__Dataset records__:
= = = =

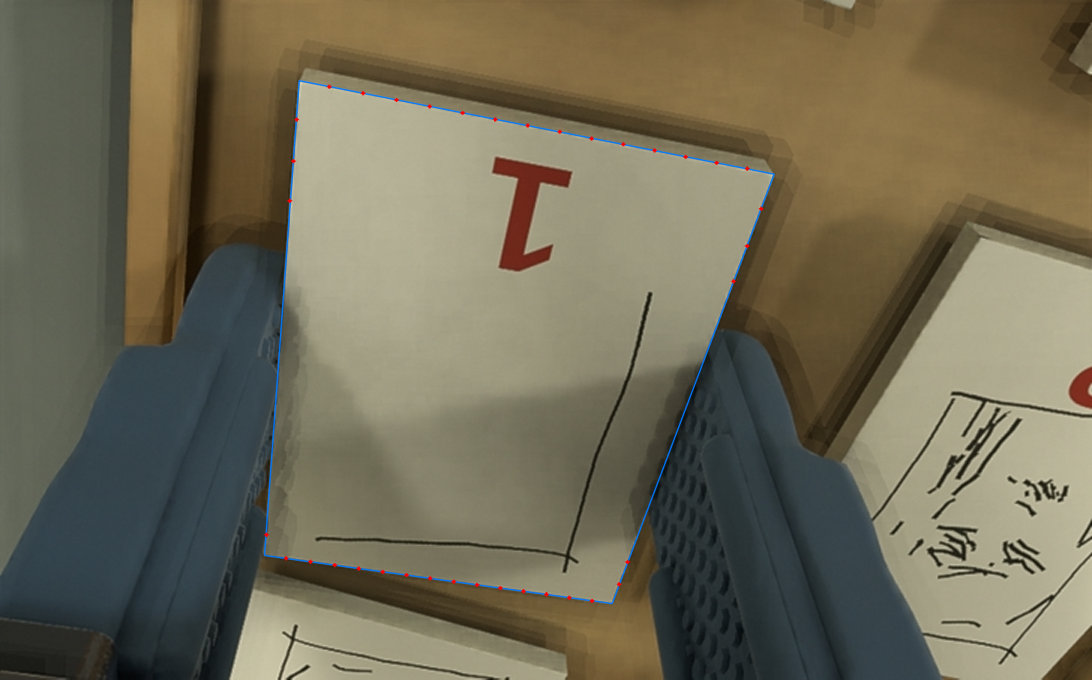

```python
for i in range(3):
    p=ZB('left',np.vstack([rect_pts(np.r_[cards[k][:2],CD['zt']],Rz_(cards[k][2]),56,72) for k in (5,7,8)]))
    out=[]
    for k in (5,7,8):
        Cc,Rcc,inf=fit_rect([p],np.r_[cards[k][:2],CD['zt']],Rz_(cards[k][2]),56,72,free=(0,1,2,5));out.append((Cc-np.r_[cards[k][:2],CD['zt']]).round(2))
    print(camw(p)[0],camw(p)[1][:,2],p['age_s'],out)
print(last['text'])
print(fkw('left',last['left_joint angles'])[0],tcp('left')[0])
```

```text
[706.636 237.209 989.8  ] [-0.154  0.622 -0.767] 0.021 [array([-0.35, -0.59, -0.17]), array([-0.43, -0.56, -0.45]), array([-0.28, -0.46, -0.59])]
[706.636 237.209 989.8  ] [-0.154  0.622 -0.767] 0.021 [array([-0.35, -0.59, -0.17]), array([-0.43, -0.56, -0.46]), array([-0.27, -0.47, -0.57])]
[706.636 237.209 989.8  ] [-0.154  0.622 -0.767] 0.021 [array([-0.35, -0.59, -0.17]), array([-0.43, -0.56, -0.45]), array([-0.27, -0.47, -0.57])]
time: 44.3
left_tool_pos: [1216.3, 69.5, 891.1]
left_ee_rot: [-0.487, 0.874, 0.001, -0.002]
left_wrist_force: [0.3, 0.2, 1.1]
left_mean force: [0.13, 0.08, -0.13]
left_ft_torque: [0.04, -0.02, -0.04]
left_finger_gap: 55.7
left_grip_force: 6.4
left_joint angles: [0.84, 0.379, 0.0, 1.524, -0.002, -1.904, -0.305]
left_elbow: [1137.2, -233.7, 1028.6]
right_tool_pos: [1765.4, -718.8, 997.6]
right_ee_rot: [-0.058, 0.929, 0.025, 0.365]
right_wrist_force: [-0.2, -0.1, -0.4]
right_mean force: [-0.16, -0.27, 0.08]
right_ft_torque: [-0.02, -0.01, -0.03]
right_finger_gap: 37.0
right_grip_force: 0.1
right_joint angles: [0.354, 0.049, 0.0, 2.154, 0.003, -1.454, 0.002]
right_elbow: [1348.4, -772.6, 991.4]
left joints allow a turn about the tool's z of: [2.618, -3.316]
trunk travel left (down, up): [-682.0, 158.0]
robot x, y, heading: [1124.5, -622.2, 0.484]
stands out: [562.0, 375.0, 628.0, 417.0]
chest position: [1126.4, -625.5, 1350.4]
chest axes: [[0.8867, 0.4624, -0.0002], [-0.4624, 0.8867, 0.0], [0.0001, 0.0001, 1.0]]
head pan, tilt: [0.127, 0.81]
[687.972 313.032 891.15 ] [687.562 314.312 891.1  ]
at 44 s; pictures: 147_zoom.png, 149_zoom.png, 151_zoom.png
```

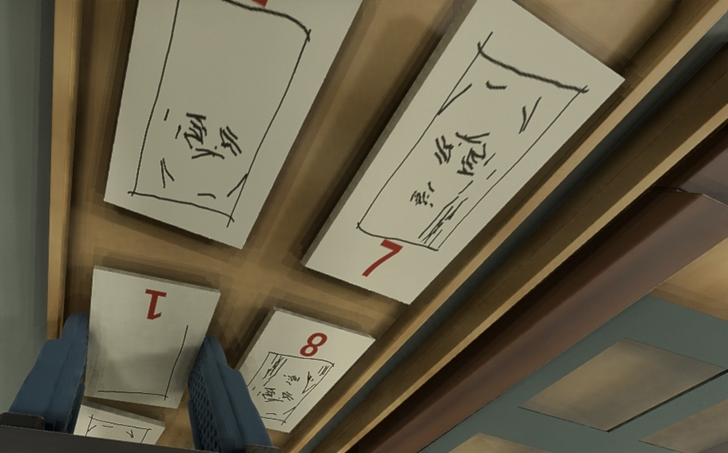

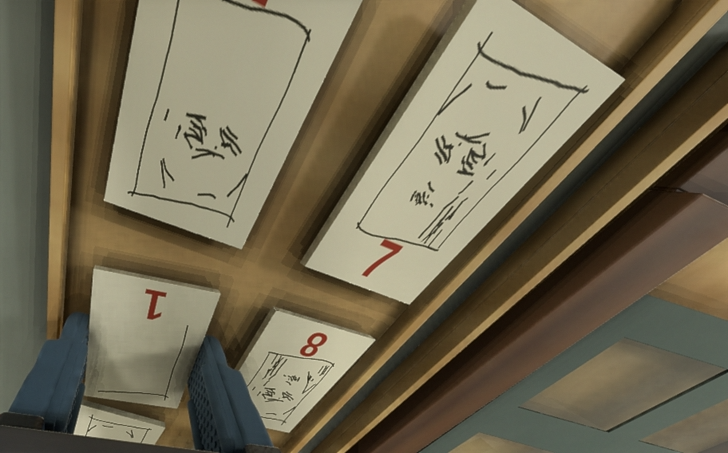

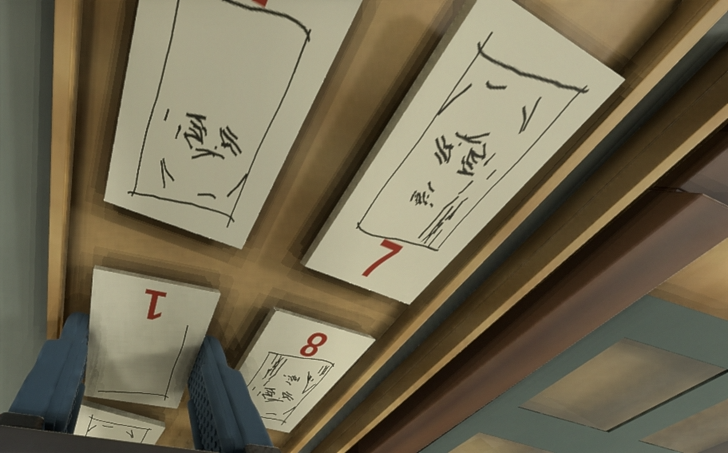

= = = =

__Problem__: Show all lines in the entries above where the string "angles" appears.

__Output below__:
print(fkw('left',last['left_joint angles'])[0],tcp('left')[0])
left_joint angles: [0.84, 0.379, 0.0, 1.524, -0.002, -1.904, -0.305]
right_joint angles: [0.354, 0.049, 0.0, 2.154, 0.003, -1.454, 0.002]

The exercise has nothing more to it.